Build a rolling income report
group:'Revenue' OR group:'COGS' after:$m-24 by:mThis shows Revenue and Cost of Goods Sold over the last 24 months, grouped monthly.
Filter a full reporting year
after:2025-01-01 before:2026-01-01This covers the full 2025 calendar year because the start date is included and the end date is excluded.
Saved queries
Saved queries reduce the effort of recurring reporting. Prepare the search conditions once, then save the query with a meaningful name.
Saved queries are useful when you need to:
- re-run the same report in the web app
- fetch the same filtered data into Google Sheets
- use date variables for rolling periods
- share a consistent reporting definition with a team
Saving a query
To save a query:
- Open the Book.
- Type or build the query in the search field.
- Open the search context menu.
- Select Save Query.
- Give the query a clear name.
- Confirm.
A good saved query name describes the report and period, such as Monthly Revenue last 24 months or Unchecked bank imports.
Using a saved query
In the web app, saved queries appear with the Book navigation and can be run again with one click.
In Google Sheets, open the Bkper Add-on, choose the Book, and select the saved query from the Fetch workflow.

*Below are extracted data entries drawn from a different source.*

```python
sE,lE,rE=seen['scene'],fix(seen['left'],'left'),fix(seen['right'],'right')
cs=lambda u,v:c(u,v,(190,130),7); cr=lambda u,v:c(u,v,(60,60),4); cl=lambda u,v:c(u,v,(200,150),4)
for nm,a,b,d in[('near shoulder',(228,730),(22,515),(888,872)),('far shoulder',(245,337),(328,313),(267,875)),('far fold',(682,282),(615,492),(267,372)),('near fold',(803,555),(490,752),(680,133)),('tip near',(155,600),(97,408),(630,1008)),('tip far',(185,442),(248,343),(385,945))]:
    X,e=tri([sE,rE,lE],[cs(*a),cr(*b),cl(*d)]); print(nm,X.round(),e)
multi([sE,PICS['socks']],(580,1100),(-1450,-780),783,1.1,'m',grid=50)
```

The add-on pulls the matching transactions or balances into the spreadsheet.
Where queries work
The query language is universal across Bkper:
- Web app — search and filter transactions, balances, and charts.
- Search Assistant — build valid queries visually.
- Bkper Functions — pass queries to
BKPER_BALANCESandBKPER_TRANSACTIONS. - Bkper Add-on for Google Sheets — fetch filtered balances and transactions.
- Google Apps Script and API workflows — pass queries programmatically.
A query that works in one place works in all of them. You can prototype a query in the web app, save it, and reuse it in Google Sheets or automation code.